A convective model for poro-elastodynamics with damage and fluid flow towards Earth lithosphere modelling

TL;DR

This paper develops a comprehensive Eulerian model for poro-elastodynamics incorporating damage, inelastic strains, and fluid flow, aimed at geophysical applications in Earth's lithosphere, with a focus on mathematical consistency and energy conservation.

Contribution

It introduces a fully Eulerian formulation of poro-elastodynamics with damage and fluid flow, extending previous models for better analytical and physical consistency.

Findings

Derived energetics for the model ensuring energy conservation.

Proved existence of global weak energy-conserving solutions.

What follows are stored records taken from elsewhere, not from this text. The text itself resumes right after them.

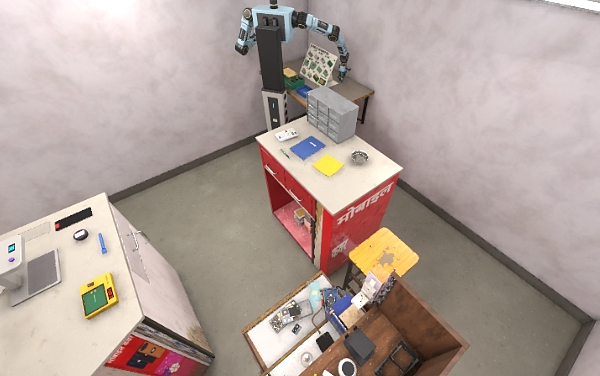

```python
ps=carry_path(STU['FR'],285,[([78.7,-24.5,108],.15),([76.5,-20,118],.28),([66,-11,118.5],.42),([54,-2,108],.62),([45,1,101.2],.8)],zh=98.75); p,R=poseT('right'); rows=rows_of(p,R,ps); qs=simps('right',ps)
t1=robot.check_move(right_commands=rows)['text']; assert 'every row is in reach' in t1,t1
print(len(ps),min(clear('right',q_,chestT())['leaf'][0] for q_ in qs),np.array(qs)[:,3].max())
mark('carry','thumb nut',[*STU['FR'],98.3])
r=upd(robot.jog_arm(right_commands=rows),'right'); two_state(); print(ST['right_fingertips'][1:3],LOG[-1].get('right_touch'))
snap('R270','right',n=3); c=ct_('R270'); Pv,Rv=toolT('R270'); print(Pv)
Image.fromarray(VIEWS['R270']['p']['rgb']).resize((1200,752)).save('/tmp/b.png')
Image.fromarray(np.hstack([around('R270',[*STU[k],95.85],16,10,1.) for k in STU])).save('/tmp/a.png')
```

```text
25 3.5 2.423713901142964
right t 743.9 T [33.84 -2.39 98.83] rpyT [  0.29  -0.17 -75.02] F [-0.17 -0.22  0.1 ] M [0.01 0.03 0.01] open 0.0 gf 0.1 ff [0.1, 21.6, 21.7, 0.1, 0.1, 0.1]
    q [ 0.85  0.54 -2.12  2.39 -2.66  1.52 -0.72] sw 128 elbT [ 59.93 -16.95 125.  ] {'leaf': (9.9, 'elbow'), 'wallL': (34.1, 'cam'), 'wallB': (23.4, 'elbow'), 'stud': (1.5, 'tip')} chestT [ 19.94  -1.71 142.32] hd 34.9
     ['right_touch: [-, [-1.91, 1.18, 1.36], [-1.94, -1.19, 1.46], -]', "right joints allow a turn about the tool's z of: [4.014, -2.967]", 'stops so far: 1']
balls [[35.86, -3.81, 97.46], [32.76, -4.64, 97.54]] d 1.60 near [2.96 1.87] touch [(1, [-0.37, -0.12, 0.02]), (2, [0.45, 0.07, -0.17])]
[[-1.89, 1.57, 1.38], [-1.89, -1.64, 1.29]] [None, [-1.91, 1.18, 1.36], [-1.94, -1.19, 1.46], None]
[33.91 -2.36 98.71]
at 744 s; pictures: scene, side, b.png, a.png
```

Completed previous models to be mechanically consistent and analytically tractable.

Abstract

Devised towards geophysical applications for various processes in the lithosphere or the crust, a model of poro-elastodynamics with inelastic strains and other internal variables like damage (aging) and porosity as well as with diffusion of water is formulated fully in the Eulerian setting. Concepts of gradient of the total strain rate as well as the additive splitting of the total strain rate are used while eliminating the displacement from the formulation. It relies on that the elastic strain is small while only the inelastic and the total strains can be large. The energetics behind this model is derived and used for analysis as far as the existence of global weak energy-conserving solutions concerns. By this way, the model in [V. Lyakhovsky et al., Pure Appl. Geophys., 171:3099-3123, 2014] and [V. Lyakhovsky et al., Izvestiya, Physics of the Solid Earth, 43:13-23, 2007] is completed to make it mechanically consistent and amenable for analysis.